The Minnesota Association of Realtors is asking for your help. Send a letter to your state senator saying:

“Please vote NO or ask members of the Senate Finance Committee to vote NO on Senate File 442, “The Housing Solutions Act”.With the real estate market going through significant difficulties it is not an appropriate time for legislators to increase the price of housing.Below are a few concerns we have with the 50% tax increase”:

  • A Deed Tax increase adds significant burden to those facing foreclosure or short sales.
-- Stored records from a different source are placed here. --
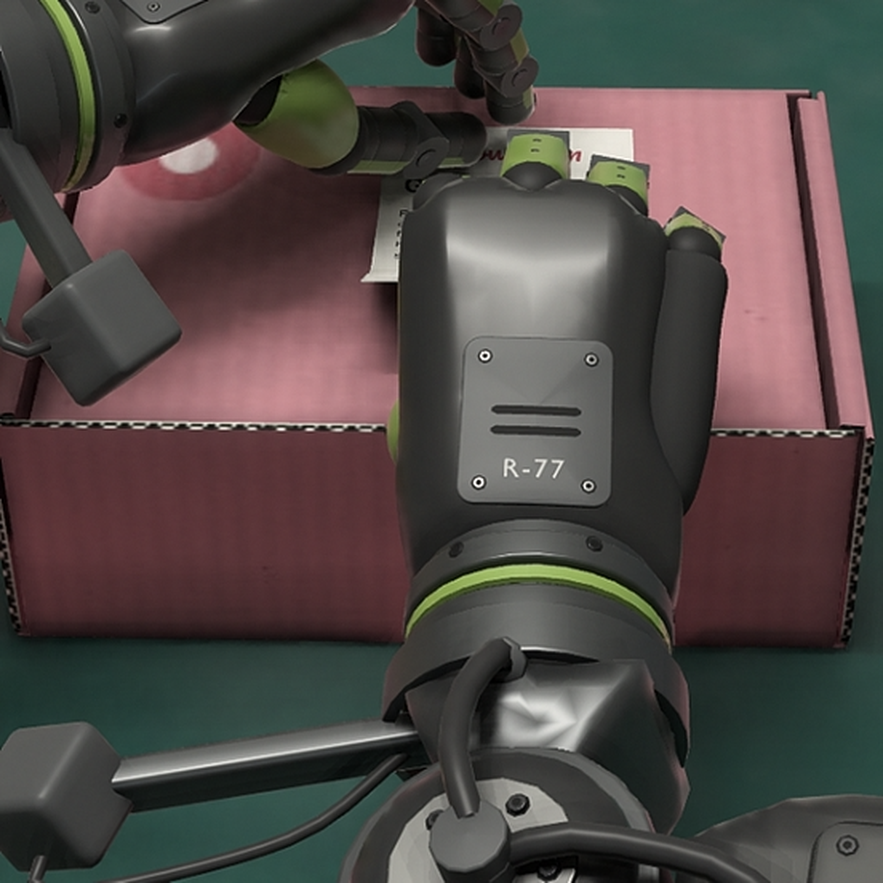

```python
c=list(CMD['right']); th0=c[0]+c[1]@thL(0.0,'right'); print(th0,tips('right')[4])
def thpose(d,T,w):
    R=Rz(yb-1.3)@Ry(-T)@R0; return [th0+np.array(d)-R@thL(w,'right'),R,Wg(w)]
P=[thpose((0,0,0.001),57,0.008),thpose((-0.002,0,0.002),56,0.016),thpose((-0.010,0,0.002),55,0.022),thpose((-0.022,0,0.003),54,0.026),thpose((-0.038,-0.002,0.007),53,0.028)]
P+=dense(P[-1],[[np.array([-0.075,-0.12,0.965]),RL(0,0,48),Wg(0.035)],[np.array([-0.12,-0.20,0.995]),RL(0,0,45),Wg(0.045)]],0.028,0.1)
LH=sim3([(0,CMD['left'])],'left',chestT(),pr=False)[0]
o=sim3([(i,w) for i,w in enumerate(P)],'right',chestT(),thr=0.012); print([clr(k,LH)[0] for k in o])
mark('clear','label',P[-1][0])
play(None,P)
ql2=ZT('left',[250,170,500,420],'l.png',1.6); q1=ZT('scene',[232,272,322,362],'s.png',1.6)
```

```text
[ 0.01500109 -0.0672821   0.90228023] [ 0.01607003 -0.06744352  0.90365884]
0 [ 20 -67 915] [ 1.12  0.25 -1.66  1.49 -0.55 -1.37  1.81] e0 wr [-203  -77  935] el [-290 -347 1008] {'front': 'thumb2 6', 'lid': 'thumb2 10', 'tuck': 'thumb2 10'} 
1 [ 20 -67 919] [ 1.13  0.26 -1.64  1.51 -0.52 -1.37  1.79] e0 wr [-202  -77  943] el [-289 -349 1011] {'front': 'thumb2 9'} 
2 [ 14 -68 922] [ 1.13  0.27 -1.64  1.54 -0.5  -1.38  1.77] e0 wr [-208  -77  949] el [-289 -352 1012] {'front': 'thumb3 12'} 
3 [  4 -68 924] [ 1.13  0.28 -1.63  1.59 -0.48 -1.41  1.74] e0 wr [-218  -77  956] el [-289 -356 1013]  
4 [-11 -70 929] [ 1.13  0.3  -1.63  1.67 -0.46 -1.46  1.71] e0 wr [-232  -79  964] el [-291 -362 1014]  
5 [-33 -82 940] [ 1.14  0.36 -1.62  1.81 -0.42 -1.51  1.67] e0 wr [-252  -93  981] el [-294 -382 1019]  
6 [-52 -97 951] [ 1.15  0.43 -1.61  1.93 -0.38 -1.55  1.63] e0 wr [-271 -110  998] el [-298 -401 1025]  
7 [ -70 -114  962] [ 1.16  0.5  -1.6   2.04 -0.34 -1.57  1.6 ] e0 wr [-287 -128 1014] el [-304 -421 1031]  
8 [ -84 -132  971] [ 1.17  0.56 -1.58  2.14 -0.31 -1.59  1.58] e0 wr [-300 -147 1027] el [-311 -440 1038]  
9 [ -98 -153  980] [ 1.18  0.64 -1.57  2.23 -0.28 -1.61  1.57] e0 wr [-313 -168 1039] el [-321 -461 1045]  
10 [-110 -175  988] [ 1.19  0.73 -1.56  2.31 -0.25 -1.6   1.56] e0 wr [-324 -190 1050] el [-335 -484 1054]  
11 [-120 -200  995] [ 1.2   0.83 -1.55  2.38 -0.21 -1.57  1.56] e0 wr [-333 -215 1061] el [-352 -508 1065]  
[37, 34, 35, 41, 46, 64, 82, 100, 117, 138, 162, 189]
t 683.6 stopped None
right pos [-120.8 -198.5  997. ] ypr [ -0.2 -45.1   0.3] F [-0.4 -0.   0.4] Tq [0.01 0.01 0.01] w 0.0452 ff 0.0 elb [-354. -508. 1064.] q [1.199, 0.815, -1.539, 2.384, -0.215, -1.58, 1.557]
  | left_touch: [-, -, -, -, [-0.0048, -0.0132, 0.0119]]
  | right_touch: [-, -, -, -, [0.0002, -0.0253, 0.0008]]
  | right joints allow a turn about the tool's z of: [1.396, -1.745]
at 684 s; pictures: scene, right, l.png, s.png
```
People close to foreclosure will now be further in debt because of this “housing solution.” This bill raises the cost of selling for families facing foreclosure, adds significant tax burden to rental property when sold increasing rents, and ultimately makes all housing less affordable – what kind of solution is that?
  • Deed Tax makes housing less affordable. By increasing the state deed tax, sellers will need to adjust their sales price up or receive less equity at closing. Increasing a tax on housing only raises the price of housing to everyone.
  • Deed Tax is Regressive. Federal Government abandoned this type of tax in 1976 because it was felt that the tax was discriminatory and inequitable.
  • Minnesota has the nation’s highest home ownership rates. More Residents of Minnesota own homes than in any other state. Government should focus its attention on prioritizing current revenues already being generated by the economy and not burden property owners and businesses with more hidden, regressive taxes.

I feel any “Housing Solutions Act” that raises taxes on homeowners is only solving the governments failure at spending money wisely, buy squeezing residents pocket books even more. Instead they should find ways of cutting the fat and frivolous spending too common in the state government. Hopefully this bill is defeated, or else the state Senate might see a lynch mob on its doorsteps.